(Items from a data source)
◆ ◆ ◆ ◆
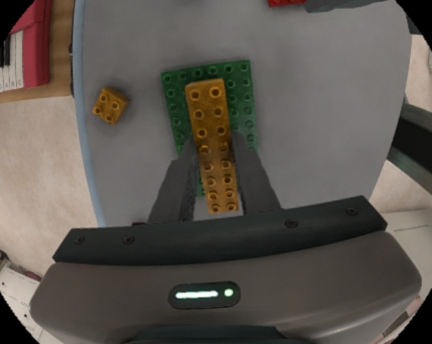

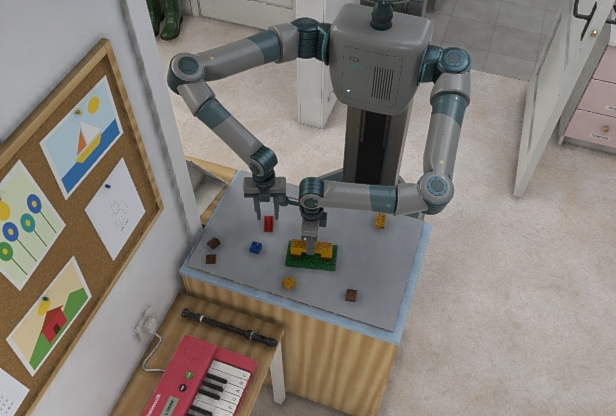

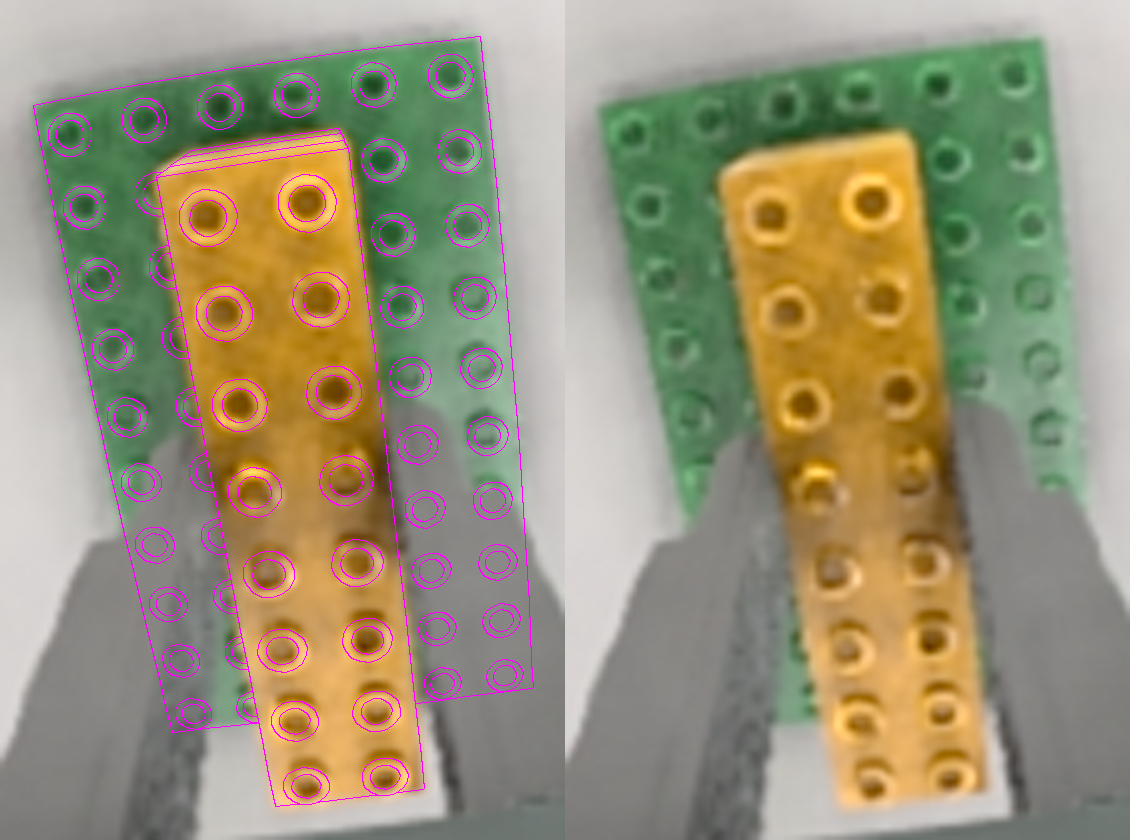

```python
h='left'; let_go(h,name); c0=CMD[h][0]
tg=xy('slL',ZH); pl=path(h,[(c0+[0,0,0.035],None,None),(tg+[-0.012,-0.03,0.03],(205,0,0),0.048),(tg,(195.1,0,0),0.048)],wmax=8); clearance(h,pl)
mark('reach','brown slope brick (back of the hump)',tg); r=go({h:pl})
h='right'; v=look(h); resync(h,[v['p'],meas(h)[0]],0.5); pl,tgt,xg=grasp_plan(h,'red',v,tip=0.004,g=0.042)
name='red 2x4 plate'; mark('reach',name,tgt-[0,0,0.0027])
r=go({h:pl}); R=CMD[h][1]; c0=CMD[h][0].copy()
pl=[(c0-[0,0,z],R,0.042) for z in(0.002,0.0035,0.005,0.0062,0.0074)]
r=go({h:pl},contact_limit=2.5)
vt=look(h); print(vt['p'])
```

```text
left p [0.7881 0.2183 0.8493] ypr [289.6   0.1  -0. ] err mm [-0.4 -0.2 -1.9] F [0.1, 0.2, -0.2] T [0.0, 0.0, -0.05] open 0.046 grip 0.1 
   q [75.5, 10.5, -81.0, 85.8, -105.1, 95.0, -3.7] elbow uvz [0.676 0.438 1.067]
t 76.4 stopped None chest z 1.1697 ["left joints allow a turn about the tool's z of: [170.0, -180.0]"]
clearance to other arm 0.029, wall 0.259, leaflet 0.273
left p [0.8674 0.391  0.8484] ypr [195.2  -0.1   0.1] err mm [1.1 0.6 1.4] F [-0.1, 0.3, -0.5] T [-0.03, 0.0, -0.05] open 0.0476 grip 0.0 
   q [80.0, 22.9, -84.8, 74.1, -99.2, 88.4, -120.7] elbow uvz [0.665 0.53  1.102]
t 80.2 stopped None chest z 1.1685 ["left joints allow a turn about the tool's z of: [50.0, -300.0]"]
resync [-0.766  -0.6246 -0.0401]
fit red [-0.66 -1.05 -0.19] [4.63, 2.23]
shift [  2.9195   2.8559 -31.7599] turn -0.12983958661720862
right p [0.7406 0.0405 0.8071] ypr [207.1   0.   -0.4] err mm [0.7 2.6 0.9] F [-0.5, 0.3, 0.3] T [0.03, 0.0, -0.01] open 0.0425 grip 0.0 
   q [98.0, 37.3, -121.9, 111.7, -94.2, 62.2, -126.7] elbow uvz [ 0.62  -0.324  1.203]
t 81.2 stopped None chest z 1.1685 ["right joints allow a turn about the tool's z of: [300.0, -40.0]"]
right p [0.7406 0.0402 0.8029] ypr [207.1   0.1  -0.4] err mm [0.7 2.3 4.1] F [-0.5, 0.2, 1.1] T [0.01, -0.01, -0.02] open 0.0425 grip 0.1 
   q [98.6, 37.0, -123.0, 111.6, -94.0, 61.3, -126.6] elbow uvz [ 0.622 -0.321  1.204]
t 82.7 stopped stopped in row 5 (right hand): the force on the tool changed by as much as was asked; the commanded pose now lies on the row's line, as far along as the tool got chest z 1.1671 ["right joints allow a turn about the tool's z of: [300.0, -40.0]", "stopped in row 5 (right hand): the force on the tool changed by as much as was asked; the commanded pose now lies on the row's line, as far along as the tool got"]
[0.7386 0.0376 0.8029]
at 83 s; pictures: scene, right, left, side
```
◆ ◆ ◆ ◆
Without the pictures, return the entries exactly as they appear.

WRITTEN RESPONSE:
```python
h='left'; let_go(h,name); c0=CMD[h][0]
tg=xy('slL',ZH); pl=path(h,[(c0+[0,0,0.035],None,None),(tg+[-0.012,-0.03,0.03],(205,0,0),0.048),(tg,(195.1,0,0),0.048)],wmax=8); clearance(h,pl)
mark('reach','brown slope brick (back of the hump)',tg); r=go({h:pl})
h='right'; v=look(h); resync(h,[v['p'],meas(h)[0]],0.5); pl,tgt,xg=grasp_plan(h,'red',v,tip=0.004,g=0.042)
name='red 2x4 plate'; mark('reach',name,tgt-[0,0,0.0027])
r=go({h:pl}); R=CMD[h][1]; c0=CMD[h][0].copy()
pl=[(c0-[0,0,z],R,0.042) for z in(0.002,0.0035,0.005,0.0062,0.0074)]
r=go({h:pl},contact_limit=2.5)
vt=look(h); print(vt['p'])
```

```text
left p [0.7881 0.2183 0.8493] ypr [289.6   0.1  -0. ] err mm [-0.4 -0.2 -1.9] F [0.1, 0.2, -0.2] T [0.0, 0.0, -0.05] open 0.046 grip 0.1 
   q [75.5, 10.5, -81.0, 85.8, -105.1, 95.0, -3.7] elbow uvz [0.676 0.438 1.067]
t 76.4 stopped None chest z 1.1697 ["left joints allow a turn about the tool's z of: [170.0, -180.0]"]
clearance to other arm 0.029, wall 0.259, leaflet 0.273
left p [0.8674 0.391  0.8484] ypr [195.2  -0.1   0.1] err mm [1.1 0.6 1.4] F [-0.1, 0.3, -0.5] T [-0.03, 0.0, -0.05] open 0.0476 grip 0.0 
   q [80.0, 22.9, -84.8, 74.1, -99.2, 88.4, -120.7] elbow uvz [0.665 0.53  1.102]
t 80.2 stopped None chest z 1.1685 ["left joints allow a turn about the tool's z of: [50.0, -300.0]"]
resync [-0.766  -0.6246 -0.0401]
fit red [-0.66 -1.05 -0.19] [4.63, 2.23]
shift [  2.9195   2.8559 -31.7599] turn -0.12983958661720862
right p [0.7406 0.0405 0.8071] ypr [207.1   0.   -0.4] err mm [0.7 2.6 0.9] F [-0.5, 0.3, 0.3] T [0.03, 0.0, -0.01] open 0.0425 grip 0.0 
   q [98.0, 37.3, -121.9, 111.7, -94.2, 62.2, -126.7] elbow uvz [ 0.62  -0.324  1.203]
t 81.2 stopped None chest z 1.1685 ["right joints allow a turn about the tool's z of: [300.0, -40.0]"]
right p [0.7406 0.0402 0.8029] ypr [207.1   0.1  -0.4] err mm [0.7 2.3 4.1] F [-0.5, 0.2, 1.1] T [0.01, -0.01, -0.02] open 0.0425 grip 0.1 
   q [98.6, 37.0, -123.0, 111.6, -94.0, 61.3, -126.6] elbow uvz [ 0.622 -0.321  1.204]
t 82.7 stopped stopped in row 5 (right hand): the force on the tool changed by as much as was asked; the commanded pose now lies on the row's line, as far along as the tool got chest z 1.1671 ["right joints allow a turn about the tool's z of: [300.0, -40.0]", "stopped in row 5 (right hand): the force on the tool changed by as much as was asked; the commanded pose now lies on the row's line, as far along as the tool got"]
[0.7386 0.0376 0.8029]
at 83 s; pictures: scene, right, left, side
```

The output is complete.